Una pièce d’impatto già prima che si apra il sipario.
Il soffio del vento, costante in gran parte della rappresentazione, si ode non appena le luci si spengono per annunciare alla sala che lo spettacolo sta per avere inizio.

Quel vento, forza viva in sé e per sé, manipolatore di energia invisibile e latore di messaggi comprensibili solo per chi è in grado di ascoltare.

Quello stesso segreto dinamismo di forze svelate più o meno distintamente ai due protagonisti, Jacco e Loise, che paleseranno loro le potenze misteriose ed indecifrabili che agiscono nel nascondimento, suoni, ombre, voci, ennesimi interpreti dello stesso spettacolo, calati in un ambiente che, per quanto onirico possa sembrare, è, a tratti, tragicamente vivido e reale.

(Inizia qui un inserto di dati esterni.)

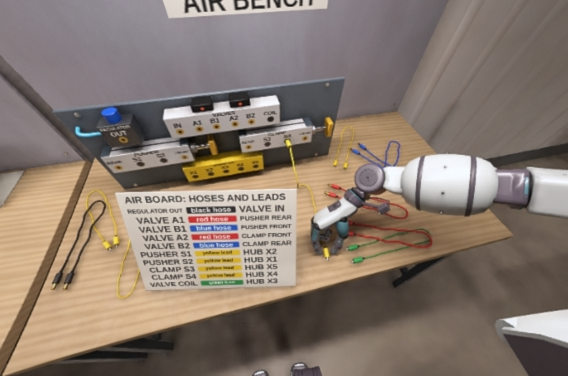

Ma il sibilo del vento non sarà il solo suono a diffondersi in sala.
Intense e significative saranno le note che si sprigioneranno ora dal violino, splendidamente suonato da Caterina Bianco, ora dalla chitarra e dall’armonica cui si accompagnerà ottimamente Sergio Di Paola.

Una scena desolata e desolante, in cui degrado, detriti, scorie, immondizia e scarti vari appaiono come frammenti di un puzzle che forse solo alla fine verrà ricomposto, anche se l’immagine conclusiva che ne scaturisce non appare mai del tutto delineata o delineabile con certezza.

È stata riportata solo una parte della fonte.